By Nathaniel Youmans, LASR DJ
Spencer Krug — known by his solo-project moniker, Moonface — stepped onto the stage of Seattle’s Columbia City Theater on a fairly quiet Sunday in November.
With whiskey in one hand, his other shielded his eyes from the stage lights, unceremoniously bright for the kind of show that should be dimly lit.
He arrived in Seattle shortly before via Greyhound from Vancouver, B.C., where just the day before he played a sold-out show at the Djavad Mowafaghian World Art Centre.
Justifiably a bit hungover, and betraying slight but visible traces of unease, Moonface wasted little time launching into a full performance of his most recent album. Hungry, hoarse-throated devotees banged their fists on the edge of the stage.
Moonface’s stripped-down, vulnerably introspective, solo piano record “Julia with Blue Jeans On” came out October 2013 on Jagjaguwar Records.
I admit, when I first discovered Moonface, I had made a mental category for the quirky but unremittingly original warbling synth-guy from Wolf Parade and Sunset Rubdown, which had since disbanded. Yes, Moonface is the same individual. No, he is not the same artist.
Moonface marks a total departure from those acts in which Krug was one of several key ingredients in the groups’ alchemical composition.
Moonface may never bring back “Kissing the Beehive,” “I’ll Believe in Anything” or “Snake’s Got a Leg.” The alchemy of Moonface is perhaps in its most transformational stage yet. It should keep the needle of your turntable in constant contact with “Julia” for at least seven days.

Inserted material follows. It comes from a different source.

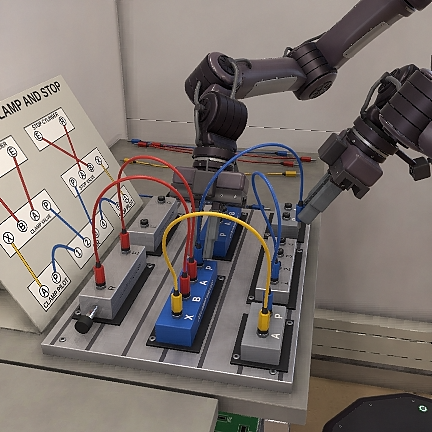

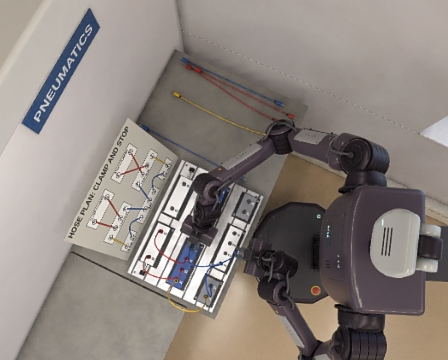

There are some artists who are talented at their craft. Then there are those artists who, on the lower frequencies of intuition, strike you in the stomach with what could be described as the ineffable embodiment of awareness-as-art.
It is that organically developed craft that will keep you without release when, in the album’s first single, he sings: “Everybody ends up talking to the sky or looking the elephant in the eye.”
I have had the immense pleasure of what was once a pipe-dream — bringing one of my favorite artists to Pacific Lutheran University — come to fruition in my final months of college.
Associated Students of PLU and Lute Air Student Radio will host Moonface’s second stateside show since his return from a four-month European tour.
We will be busy turning everything into gold.
Moonface performs Feb. 27 at 8 p.m. in Lagerquist.